Смерть речного лоцмана - Ричард Флэнаган
Шрифт:
Интервал:
Закладка:
Так вот, я никогда особо не интересовался этой историей. Что было, то прошло – такой у меня девиз. Жить надо сегодняшним днем. И все эти дела, которые вздумалось ворошить Руту, должны были бы давно кануть в Лету. Ан нет. Прошлое не забывается никогда, иначе с чего бы у меня защемило под ложечкой при виде Рута с Боем? И если прошлое ничего не значит, с чего бы Бой так взбеленился?
Вижу, теперь он знает, что его водили за нос, он ненавидит то, как у них с Розой обернулось, то, что разделяло их, несмотря на любовь, то, что она презирала человека, которого любила больше всех, и, в конце концов, сделала его несчастным, когда он был с нею. Но чем больше он злится, тем меньше в этом смысла, и, хотя ответ ему известен, он продолжает допытываться.
– Тогда какого черта у них столько гонора, если они всего лишь отпрыски старого негодника?

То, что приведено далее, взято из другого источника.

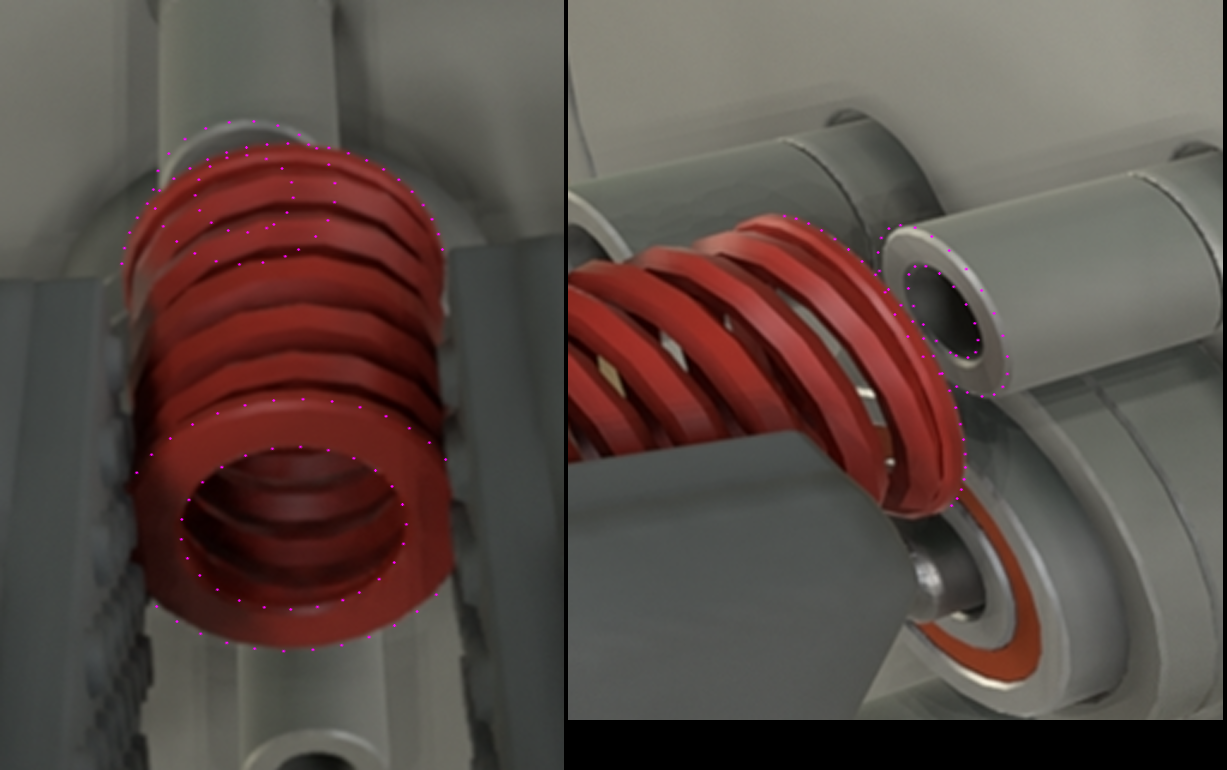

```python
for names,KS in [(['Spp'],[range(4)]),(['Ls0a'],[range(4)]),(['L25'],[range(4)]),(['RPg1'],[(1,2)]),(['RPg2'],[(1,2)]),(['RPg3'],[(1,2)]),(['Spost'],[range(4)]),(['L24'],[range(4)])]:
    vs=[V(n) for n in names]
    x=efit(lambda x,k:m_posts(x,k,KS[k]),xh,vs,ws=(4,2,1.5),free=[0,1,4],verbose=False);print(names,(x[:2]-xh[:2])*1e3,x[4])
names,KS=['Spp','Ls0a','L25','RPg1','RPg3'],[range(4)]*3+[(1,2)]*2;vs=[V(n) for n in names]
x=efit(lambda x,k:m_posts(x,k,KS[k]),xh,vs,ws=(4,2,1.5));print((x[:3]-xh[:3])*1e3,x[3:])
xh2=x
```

– Именно потому что они отпрыски потомков старого негодника. Потому что, чтобы чего-то добиться, нам пришлось придумать новый мир взамен старого, потому что в том, старом, мире для нас не было никакой надежды. Именно это нам вдалбливала старая Эйлин, и она была права. И если одно из требований нового мира заключается в том, чтобы добиться более высокого положения ради каких-то благ, что ж, быть по сему. Я восхищаюсь теми, кто способен сделать что-то из ничего. Потому что желать чего-то, ничего не имея, означает притязать на все.
Рут умолк. У Матушки Дуайер ему приходилось играть на пианино для публики весьма своенравной, и он знал цену глубокомысленной паузе. Бой посмотрел на Рута, думая, что тот еще не все сказал, потом отвернулся, поскольку тот по-прежнему хранил молчание, и, снова взглянув на него, произнес:
– Но нельзя же с таким упорством отрекаться от родной крови.

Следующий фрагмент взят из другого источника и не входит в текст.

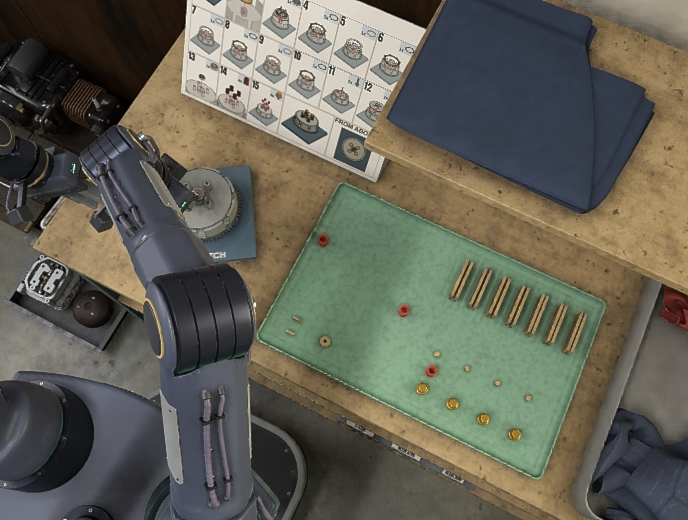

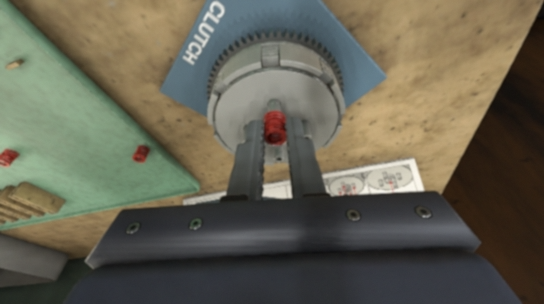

– Почему же? Этим, видишь ли, занимается вся округа. Мы делаем вид, что из благородных кровей, хотя на самом деле это не так. И ты считаешь, что это плохо. А тебе никогда не приходило в голову, зачем Землю Ван-Димена[18] переименовали в Тасманию? Всем хотелось, чтобы каждый забыл свое прошлое, вот зачем. И каждый хотел забыть его вместе со всеми. И каторжники, и полицейские – все считали, что прошлое лучше не вспоминать.

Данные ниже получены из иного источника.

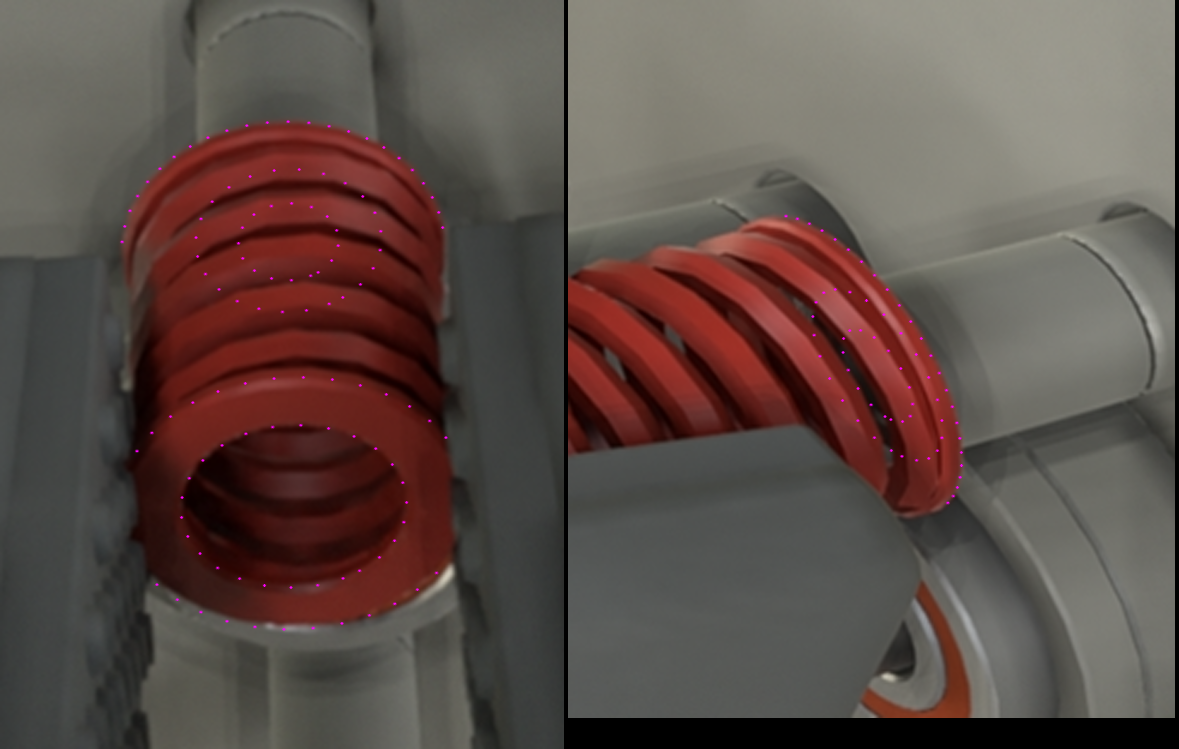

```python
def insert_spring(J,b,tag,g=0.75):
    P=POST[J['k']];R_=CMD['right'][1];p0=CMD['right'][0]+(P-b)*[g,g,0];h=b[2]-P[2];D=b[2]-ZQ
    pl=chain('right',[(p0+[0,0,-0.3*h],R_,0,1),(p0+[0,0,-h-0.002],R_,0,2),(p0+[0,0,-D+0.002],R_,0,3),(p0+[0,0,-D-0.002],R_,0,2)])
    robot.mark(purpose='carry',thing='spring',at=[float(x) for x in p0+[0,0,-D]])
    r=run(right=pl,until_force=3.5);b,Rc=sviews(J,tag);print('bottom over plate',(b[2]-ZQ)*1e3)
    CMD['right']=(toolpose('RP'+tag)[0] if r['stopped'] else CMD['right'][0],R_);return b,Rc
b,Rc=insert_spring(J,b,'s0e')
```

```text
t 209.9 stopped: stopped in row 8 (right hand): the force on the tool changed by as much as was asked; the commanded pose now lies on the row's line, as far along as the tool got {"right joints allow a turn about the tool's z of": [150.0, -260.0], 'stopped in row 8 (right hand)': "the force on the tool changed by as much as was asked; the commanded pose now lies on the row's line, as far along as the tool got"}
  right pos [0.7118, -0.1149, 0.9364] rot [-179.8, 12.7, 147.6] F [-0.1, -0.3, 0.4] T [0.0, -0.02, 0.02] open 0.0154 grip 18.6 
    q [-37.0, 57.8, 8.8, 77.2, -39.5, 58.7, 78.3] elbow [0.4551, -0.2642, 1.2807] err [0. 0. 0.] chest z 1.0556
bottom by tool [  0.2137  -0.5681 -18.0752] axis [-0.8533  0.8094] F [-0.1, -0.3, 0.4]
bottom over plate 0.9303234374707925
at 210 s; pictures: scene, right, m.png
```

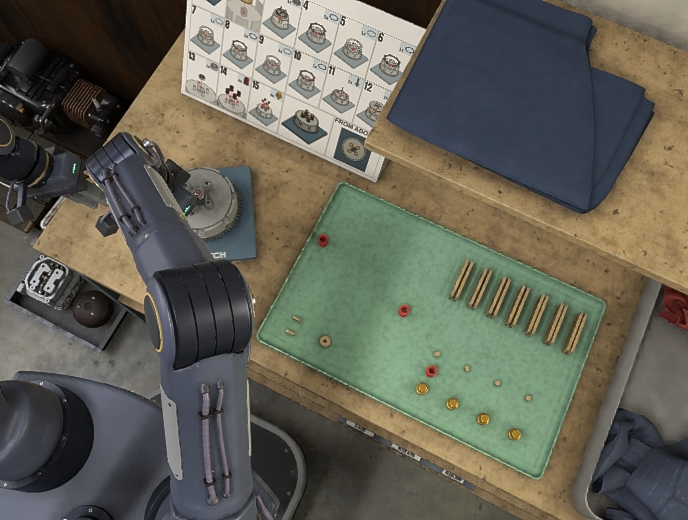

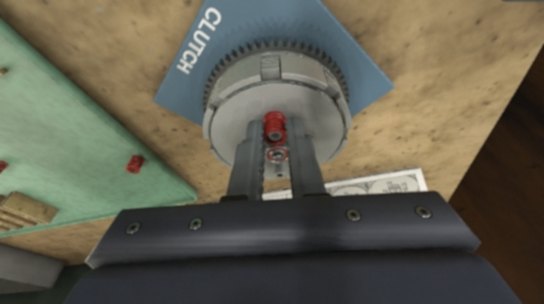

Рут был человек образованный. В конце концов, среднюю школу закончил. Роза часто рассказывала Бою, что не пойди он по музыкальной стезе, то уж наверное стал бы школьным учителем, – таким вот умницей был Рут. Оно много читал, у него было с полсотни собственных книг, и он хранил их в здоровенном побитом зеленом сундуке у себя в спальне. Бой не нашел подходящих слов, чтобы достойно возразить на мудрые речи Рута. Но и не сумев подобрать нужных слов для достойного ответа, Бой чувствовал – как иной раз при виде деревянного бруска он мог без всякого уровня, просто на глазок определить, ровный тот или нет, – чувствовал всем нутром и знал: логика Рута хромает.
На другое утро, когда Рут, поднявшись поздно, признался, что вчера так перебрал, что ничего не помнит, Бой понял: все, что он знал, было правдой.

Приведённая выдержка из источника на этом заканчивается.